Painel debate desafios para um crescimento sustentável

Renata Leite (Saúde Amanhã)


Tema de discussões na rede Brasil Saúde Amanhã desde o lançamento da iniciativa, em 2010, as questões que orbitam a proteção social em Saúde também estão refletidas na Agenda 2030 para o Desenvolvimento Sustentável, da Organização das Nações Unidas (ONU), em seus 17 Objetivos do Desenvolvimento Sustentável (ODS). Os desafios desse campo estiveram em pauta no painel Desenvolvimento, Saúde e Proteção Social, o terceiro do seminário Saúde, Ambiente e Desenvolvimento Sustentável, realizado na Fiocruz nos dias 11 e 12 de setembro.

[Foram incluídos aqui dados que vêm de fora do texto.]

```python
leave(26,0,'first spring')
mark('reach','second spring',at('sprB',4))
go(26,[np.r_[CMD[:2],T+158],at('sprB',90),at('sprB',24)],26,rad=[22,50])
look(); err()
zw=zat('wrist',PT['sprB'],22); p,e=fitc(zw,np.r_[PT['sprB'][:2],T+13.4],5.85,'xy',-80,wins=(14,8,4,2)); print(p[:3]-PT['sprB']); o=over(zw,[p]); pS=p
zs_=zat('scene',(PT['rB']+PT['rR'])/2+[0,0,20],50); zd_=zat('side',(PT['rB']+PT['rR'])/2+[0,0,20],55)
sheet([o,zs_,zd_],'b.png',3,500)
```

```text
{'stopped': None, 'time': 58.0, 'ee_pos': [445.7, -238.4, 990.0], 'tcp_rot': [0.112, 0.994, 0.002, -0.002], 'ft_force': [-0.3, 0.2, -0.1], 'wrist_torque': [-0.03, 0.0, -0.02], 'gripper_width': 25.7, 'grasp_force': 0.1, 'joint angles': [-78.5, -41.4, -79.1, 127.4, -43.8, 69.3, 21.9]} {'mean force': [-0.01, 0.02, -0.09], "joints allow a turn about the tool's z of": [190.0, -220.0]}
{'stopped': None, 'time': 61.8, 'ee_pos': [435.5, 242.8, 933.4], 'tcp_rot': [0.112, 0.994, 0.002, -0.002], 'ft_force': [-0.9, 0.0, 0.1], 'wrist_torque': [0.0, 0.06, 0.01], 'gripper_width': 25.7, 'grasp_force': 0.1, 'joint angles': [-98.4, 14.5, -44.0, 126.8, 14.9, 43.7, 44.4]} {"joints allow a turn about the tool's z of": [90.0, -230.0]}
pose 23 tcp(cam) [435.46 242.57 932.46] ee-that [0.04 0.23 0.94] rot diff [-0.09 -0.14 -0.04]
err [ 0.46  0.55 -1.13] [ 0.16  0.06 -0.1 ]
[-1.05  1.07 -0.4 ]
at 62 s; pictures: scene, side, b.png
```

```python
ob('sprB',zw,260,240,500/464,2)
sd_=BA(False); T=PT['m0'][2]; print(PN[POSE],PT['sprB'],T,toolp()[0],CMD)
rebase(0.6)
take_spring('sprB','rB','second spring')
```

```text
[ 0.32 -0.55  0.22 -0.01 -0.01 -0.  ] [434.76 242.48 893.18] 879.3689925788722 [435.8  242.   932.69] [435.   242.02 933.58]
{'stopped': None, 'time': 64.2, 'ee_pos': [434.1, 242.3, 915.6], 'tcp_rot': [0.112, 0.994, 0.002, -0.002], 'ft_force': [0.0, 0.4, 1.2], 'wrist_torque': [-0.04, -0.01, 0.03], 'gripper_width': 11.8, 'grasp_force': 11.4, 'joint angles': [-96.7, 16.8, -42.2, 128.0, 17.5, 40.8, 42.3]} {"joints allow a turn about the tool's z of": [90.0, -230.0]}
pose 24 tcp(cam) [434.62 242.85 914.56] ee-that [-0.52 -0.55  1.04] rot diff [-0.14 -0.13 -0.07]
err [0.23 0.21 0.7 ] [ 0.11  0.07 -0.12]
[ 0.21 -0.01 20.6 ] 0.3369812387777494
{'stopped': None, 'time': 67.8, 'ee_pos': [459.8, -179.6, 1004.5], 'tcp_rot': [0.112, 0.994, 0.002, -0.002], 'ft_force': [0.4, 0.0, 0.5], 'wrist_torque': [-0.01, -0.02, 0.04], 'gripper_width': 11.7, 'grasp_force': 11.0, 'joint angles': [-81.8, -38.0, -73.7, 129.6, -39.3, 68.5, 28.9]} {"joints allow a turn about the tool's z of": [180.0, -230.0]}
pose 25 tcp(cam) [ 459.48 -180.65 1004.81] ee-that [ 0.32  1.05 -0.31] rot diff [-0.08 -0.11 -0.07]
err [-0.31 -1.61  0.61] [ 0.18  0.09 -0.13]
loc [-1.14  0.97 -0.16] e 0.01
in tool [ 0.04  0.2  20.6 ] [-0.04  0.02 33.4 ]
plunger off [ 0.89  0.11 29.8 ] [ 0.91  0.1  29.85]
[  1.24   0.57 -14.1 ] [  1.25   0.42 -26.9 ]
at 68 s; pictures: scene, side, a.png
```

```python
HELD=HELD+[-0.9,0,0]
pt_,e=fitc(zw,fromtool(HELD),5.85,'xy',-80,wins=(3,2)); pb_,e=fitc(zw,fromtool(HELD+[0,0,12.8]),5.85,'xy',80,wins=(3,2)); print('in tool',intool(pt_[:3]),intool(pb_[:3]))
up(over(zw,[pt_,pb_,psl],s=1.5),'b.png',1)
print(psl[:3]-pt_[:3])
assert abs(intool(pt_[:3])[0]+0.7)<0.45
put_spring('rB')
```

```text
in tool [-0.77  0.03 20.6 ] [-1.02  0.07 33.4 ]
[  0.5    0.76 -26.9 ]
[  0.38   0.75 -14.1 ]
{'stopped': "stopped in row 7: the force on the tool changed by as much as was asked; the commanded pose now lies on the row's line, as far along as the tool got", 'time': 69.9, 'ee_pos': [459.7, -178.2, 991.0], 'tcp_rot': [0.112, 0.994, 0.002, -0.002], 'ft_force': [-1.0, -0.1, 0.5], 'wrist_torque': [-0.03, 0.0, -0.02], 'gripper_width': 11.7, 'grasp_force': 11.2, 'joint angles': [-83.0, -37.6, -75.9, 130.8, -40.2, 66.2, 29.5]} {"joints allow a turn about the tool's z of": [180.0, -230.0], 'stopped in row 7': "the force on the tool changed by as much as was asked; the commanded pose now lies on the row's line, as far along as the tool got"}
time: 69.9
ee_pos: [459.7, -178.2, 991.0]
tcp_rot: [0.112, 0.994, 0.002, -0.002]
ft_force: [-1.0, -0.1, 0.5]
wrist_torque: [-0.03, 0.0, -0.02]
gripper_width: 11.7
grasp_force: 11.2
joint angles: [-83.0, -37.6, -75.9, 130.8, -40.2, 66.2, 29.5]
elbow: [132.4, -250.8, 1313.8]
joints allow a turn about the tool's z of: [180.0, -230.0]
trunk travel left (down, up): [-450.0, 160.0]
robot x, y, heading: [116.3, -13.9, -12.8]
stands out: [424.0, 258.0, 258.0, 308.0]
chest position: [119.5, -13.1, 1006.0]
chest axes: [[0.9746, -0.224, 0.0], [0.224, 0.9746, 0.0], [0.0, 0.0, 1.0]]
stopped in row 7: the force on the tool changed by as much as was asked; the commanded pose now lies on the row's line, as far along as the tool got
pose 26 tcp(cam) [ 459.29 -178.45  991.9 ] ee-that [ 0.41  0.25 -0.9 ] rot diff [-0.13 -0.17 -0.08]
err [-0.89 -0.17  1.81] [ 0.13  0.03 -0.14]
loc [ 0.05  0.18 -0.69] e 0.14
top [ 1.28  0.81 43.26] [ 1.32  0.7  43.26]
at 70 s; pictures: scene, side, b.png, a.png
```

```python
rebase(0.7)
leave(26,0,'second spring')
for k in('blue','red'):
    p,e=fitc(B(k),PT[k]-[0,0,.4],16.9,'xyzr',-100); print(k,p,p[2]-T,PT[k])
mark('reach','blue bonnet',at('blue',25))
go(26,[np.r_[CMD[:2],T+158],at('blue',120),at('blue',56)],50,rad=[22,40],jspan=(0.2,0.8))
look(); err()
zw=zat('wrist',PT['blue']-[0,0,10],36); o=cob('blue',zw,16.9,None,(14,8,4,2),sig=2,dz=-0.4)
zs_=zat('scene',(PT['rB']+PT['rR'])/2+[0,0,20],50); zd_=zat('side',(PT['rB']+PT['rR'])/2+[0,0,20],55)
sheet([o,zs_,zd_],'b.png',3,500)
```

Painel abordou desenvolvimento, saúde e proteção social (foto: Saúde Amanhã)

 

“As metas relacionadas a esse eixo envolvem a extinção da pobreza, a erradicação do trabalho infantil, do trabalho forçado e de toda forma de discriminação e violência racial e de gênero, além da garantia a uma vida saudável e a uma educação de qualidade, à promoção do bem-estar para todos e à redução e ao gerenciamento dos riscos nacionais e internacionais à saúde”, ressaltou a moderadora do painel, a pesquisadora Luciana Dias de Lima, da Escola Nacional de Saúde Pública Sergio Arouca (Ensp/Fiocruz).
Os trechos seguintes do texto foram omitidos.